Ich nehme lieber eine schlechte Google-Bewertung in Kauf, als dass mein Team unter der Stimmung leidet. Wenn jemand meine Kolleginnen respektlos behandelt, ist für mich eine Grenze erreicht – und dann schließe ich solche Personen auch als Kund*innen aus. Ich habe Verantwortung für mein Team.

Sie haben sich früh selbstständig gemacht. Was würden Sie Berufsanfänger*innen raten, die das auch vorhaben?

Man muss es wirklich leben – zu 100 Prozent. Das heißt, 13- bis 14-Stunden-Tage, wenig Privatleben. Dafür braucht es ein stabiles Umfeld, auch privat. Sonst geht das nicht. Natürlich hat Selbstständigkeit auch Vorteile, vor allem langfristig.

Viele scheitern an der Praxisübernahme, nicht zuletzt wegen Konflikten mit den Altinhaber*innen. Wir haben dann eine komplett neue Praxis gegründet. Das war ein riesiger Umbau, mit vielen unvorhergesehenen Kosten – ein wilder Ritt. Dazu kommt das Finanzamt, das regelmäßig anklopft. Ohne solide Planung geht das nicht.

Wie sieht ein typischer Arbeitstag bei Ihnen aus?

Ich stehe zwischen 5.30 und 6.00 Uhr auf, bin gegen 7.30 Uhr in der Praxis. Wir haben täglich Sprechstunde und OPs – das läuft parallel. Mittags gibt es eine Stunde Pause, dann weiter bis 18.30 oder 19.00 Uhr. Danach kommen Büroarbeit, Telefonate, Befundbesprechungen. Ein Arbeitstag geht meistens bis 20.00 Uhr.

Wir haben uns einen Tag pro Woche freigehalten – das ist auch wichtig, um private Dinge zu erledigen. Ich bin gerade Papa geworden, da wird die Zeit noch knapper. Insgesamt komme ich auf 50–60 Stunden pro Woche.

Herzlichen Glückwunsch zum Papa-Werden! Was wünschen Sie sich für die Zukunft der Tiermedizin in Deutschland?

Mehr Kundinnen sollten eine Tierkrankenversicherung abschließen. Es wäre eine große Entlastung, weil dann weniger finanzielle Diskussionen entstehen. Außerdem wünsche ich mir mehr Kollegialität unter Tierärztinnen.

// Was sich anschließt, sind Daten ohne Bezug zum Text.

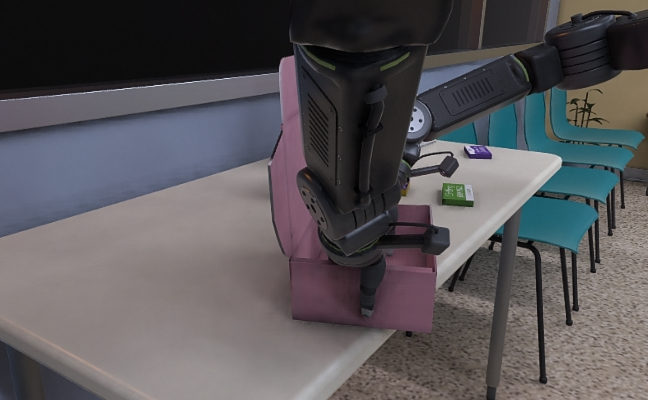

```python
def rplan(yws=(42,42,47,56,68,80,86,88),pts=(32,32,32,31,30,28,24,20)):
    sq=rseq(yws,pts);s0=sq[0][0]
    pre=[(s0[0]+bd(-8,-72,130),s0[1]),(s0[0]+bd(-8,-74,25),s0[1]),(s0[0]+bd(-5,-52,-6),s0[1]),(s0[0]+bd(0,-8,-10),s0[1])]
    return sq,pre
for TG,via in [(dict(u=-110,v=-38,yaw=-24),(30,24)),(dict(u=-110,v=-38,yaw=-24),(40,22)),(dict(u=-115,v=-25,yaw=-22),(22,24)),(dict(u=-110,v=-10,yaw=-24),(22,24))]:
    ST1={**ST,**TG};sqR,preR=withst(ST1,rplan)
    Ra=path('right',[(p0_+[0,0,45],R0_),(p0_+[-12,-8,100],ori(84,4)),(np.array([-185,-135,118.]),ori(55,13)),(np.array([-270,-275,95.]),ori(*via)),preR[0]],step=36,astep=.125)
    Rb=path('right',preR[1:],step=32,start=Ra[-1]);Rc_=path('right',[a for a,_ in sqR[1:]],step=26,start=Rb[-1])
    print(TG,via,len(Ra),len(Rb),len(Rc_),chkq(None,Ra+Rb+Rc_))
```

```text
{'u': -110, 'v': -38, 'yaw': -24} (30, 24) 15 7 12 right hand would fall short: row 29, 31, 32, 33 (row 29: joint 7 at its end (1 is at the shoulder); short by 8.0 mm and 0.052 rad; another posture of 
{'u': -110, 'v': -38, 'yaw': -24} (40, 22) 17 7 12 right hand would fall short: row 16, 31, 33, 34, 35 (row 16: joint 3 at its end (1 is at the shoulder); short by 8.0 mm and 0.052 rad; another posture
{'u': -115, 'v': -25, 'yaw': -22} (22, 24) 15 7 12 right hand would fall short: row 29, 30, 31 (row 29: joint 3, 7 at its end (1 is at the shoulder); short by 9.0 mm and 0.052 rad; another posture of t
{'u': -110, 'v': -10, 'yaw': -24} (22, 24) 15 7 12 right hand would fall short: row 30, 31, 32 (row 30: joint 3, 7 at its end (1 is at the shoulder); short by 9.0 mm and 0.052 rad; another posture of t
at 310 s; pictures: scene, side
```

Es gibt immer noch viel Konkurrenzdenken und Preis-Dumping. Wir arbeiten mit einem angepassten GOT-Satz, um regelmäßig neue Investitionen zu tätigen, unser Personal fair zu entlohnen und stetig hochwertige Fortbildungen wahrzunehmen und unserem Personal zu ermöglichen, damit wir eine moderne Medizin anbieten können. Es gibt leider noch einige Praxen, welche noch mit dem einfachen GOT-Satz abrechnen – manche unterschreiten die Sätze sogar. Das macht es schwer für junge Praxen wie unsere, die investieren und Standards halten wollen.

Ein anderer Kollege sprach von wachsender Bürokratie. Wie sehen Sie das?

Ich finde, manche bürokratischen Anforderungen helfen sogar, Standards zu etablieren. Gerade in der Dokumentation. Natürlich sind manche Vorgaben praxisfern, aber vieles diszipliniert und schützt letztlich auch uns selbst. Es geht um Verantwortung – etwa beim Einsatz von Antibiotika.

Kommen wir zu Vetera. Wofür nutzen Sie das System hauptsächlich?

Für Terminplanung, Abrechnung, Dokumentation, Medikamentenverwaltung und die Integration von Labor, Röntgen und Ultraschall. Besonders wichtig ist für uns die zentrale, strukturierte Patientenakte – auch für Notfälle. Ich mache sogar meine Buchhaltung mit Vetera. Der Monatsabschluss dauert bei mir nur eine halbe Stunde, das ist sehr effizient.

Warum haben Sie sich für Vetera entschieden?

Ich kannte es schon aus anderen Praxen. Im Vergleich zu anderen Systemen ist es sehr benutzerfreundlich und leicht zu erlernen – auch für neues Personal. Das ist für uns ein großer Vorteil.

Vielen Dank für das spannende Gespräch, Herr Dr. Dautzenberg!